Цветаева — Пастернаку, <Около 28 апреля 1926 г.>

Через год. Ты громадное счастье, которое надвигается медленно. У кого ты спрашиваешь? У той, которая с тех пор как себя помнит, три дня носила с собой письмо — только чтобы не прочесть! — а когда мальчик или девочка, которые должны были прийти через неделю, приходили сегодня — плакала. Письма, мальчики, девочки — всё ты. И мой ответ — все тот же.

(Ты гроза, которая только еще собирается.)

Не сейчас!

И это я говорю, которая всегда первая входит, первая окликает, первая тянется, первая гнется, первая выпрямляется. С другими — да. Первая и тотчас же, п<отому> ч<то> как во сне — сейчас пройдет. Недоувижу. (В переводе, не долюблю!) Разгляжу и недоувижу. И вот обеими руками — к себе, глаза зажав — к себе! Чтобы самой любить. Вот тебе и Ланн и Х-овое количество Ланнов. Я никогда в жизни не встречала силы. Поэма конца — простая (прости за грубость) мужская сила, сила страсти, сила любви, слепая сила, вдруг оказавшаяся и душой. Были души, но в зачатке, держались в воздухе, пока я дула.

В одном ты прав — С<ергей> Я<ковлевич> единственное, что числится. С первой встречи (1905 г., Коктебель). — «За такого бы я вышла замуж!» (17 лет).

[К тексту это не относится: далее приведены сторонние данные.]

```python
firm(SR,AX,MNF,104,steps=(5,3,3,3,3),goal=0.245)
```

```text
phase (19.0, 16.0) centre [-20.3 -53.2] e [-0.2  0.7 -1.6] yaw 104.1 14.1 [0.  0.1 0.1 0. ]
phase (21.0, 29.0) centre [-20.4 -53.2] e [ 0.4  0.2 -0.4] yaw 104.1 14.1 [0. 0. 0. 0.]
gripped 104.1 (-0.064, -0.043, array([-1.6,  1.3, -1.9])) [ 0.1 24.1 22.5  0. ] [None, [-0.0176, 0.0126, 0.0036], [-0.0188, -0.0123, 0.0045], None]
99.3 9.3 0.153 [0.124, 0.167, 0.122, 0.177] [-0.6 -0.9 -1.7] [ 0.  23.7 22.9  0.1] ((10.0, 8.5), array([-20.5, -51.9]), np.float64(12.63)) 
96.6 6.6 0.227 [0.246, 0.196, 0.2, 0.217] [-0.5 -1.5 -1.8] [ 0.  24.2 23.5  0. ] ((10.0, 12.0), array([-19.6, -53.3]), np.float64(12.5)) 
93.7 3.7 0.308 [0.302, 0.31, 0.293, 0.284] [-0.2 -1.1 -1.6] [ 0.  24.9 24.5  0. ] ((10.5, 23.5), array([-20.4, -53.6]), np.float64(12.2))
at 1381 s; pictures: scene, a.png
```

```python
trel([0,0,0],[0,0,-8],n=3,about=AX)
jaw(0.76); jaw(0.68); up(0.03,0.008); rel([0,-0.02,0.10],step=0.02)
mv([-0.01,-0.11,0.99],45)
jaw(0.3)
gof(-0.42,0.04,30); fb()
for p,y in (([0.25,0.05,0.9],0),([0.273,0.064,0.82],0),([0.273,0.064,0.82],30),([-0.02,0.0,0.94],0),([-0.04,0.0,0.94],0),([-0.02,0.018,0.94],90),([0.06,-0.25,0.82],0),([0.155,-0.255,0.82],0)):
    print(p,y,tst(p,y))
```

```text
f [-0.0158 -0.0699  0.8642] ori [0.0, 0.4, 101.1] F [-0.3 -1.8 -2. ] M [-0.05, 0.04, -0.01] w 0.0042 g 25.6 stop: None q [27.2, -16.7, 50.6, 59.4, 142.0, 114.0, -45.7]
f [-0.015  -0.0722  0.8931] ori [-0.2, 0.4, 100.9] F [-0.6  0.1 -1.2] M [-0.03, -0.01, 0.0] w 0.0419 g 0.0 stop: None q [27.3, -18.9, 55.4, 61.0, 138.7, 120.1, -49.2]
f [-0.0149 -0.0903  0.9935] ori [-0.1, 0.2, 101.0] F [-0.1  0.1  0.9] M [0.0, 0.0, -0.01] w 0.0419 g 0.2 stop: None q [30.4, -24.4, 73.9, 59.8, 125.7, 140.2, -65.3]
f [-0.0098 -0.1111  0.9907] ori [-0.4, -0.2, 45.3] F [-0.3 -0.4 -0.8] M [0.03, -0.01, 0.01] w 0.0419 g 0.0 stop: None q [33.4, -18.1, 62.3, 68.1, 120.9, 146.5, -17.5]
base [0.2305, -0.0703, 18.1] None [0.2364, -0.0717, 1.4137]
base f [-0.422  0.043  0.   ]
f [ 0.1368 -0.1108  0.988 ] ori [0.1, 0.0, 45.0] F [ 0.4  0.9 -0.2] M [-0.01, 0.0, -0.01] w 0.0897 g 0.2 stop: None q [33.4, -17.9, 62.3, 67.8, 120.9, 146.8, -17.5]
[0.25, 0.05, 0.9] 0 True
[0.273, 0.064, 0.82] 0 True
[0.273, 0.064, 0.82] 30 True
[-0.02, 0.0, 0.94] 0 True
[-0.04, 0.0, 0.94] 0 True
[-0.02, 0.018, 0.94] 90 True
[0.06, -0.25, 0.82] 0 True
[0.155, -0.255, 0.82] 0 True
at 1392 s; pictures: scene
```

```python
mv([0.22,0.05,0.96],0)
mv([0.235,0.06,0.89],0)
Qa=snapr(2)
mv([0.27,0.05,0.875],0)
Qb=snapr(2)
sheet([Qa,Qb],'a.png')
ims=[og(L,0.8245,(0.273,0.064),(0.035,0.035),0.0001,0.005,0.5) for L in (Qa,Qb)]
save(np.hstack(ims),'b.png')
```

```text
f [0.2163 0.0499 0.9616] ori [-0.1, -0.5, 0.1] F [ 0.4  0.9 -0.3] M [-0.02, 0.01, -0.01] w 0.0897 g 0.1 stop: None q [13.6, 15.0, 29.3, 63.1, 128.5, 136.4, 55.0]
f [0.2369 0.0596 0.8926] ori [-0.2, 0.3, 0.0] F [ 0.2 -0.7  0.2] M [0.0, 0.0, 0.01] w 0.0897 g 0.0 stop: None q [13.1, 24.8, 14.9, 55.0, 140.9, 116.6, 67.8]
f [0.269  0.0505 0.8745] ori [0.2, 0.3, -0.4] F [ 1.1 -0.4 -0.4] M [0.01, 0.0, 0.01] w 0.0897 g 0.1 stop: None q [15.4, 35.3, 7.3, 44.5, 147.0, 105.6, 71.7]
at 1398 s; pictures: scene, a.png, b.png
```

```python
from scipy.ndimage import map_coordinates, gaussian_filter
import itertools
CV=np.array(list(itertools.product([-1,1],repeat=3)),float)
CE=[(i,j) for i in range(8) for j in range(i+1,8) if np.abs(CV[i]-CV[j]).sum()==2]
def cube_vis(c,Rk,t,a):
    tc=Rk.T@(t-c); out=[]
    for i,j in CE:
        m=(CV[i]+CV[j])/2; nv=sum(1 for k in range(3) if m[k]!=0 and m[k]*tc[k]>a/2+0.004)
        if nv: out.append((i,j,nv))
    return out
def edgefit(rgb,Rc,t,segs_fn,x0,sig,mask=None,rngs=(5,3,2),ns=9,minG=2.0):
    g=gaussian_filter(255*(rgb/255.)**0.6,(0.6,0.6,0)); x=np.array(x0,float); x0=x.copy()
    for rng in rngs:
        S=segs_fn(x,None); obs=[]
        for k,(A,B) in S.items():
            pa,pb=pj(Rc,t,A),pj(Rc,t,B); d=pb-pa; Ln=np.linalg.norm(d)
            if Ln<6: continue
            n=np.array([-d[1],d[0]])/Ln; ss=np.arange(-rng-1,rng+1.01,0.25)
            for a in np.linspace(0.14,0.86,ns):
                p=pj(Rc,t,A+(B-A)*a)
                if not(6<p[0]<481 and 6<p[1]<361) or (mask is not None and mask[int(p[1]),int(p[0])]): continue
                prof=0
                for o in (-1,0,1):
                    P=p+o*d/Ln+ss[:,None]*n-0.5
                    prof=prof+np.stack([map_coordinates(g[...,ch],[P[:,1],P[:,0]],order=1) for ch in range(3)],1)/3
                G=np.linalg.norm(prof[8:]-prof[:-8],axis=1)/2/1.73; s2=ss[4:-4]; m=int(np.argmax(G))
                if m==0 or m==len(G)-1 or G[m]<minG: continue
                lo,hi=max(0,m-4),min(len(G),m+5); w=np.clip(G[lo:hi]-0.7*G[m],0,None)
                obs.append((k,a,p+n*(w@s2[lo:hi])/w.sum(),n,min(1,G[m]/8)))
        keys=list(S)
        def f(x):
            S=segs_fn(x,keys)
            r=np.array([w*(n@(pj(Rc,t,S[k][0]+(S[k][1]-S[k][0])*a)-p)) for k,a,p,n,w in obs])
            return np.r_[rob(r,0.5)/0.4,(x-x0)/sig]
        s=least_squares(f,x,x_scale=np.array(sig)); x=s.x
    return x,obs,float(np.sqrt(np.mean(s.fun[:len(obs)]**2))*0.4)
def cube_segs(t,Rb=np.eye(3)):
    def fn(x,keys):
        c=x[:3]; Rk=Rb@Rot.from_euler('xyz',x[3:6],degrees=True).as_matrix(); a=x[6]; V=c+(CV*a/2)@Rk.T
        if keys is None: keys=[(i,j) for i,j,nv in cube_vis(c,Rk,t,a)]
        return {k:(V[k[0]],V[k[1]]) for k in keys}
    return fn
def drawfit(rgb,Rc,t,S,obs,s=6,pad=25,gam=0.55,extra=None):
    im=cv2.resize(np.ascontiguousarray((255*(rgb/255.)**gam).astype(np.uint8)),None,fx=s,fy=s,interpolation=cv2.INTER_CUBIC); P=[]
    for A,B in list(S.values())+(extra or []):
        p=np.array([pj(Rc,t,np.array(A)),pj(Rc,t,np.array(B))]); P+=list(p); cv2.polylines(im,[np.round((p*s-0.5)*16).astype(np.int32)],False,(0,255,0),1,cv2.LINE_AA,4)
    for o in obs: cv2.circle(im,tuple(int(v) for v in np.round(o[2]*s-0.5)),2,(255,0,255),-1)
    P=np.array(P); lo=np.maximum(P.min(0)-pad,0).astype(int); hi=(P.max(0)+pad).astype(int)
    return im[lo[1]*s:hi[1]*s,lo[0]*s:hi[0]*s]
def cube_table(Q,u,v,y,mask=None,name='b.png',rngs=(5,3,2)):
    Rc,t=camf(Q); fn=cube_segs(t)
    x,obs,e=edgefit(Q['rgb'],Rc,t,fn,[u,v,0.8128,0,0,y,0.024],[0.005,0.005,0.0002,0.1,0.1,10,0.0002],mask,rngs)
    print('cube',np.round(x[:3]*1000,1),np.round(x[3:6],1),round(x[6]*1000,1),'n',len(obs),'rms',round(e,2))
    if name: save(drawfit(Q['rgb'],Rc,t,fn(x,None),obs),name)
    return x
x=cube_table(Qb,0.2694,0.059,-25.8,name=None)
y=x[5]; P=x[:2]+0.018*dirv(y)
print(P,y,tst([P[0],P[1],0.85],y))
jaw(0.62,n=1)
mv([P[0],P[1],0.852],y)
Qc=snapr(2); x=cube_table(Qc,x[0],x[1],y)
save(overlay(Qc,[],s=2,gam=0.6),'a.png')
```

Я бы сейчас, Борис, ни за кого не вышла замуж. Знаешь мою детскую мечту — (мечта многих, мечта мною десятки раз воушию слышанная, — и от девочек и от старух, мечта времени) — Ребенок — и одна. Жизнь с ним, в нем, без того. Или, это я уже сейчас, смерть с тем, в том. Косвенность, но важная: я вообще не понимаю появления 2-го ребенка. Будь я мужчиной, я бы боялась, у меня бы душа разрывалась. Ребенок смывает всё. И после такого смытия — опять сначала?! Но это скобки. Спешу.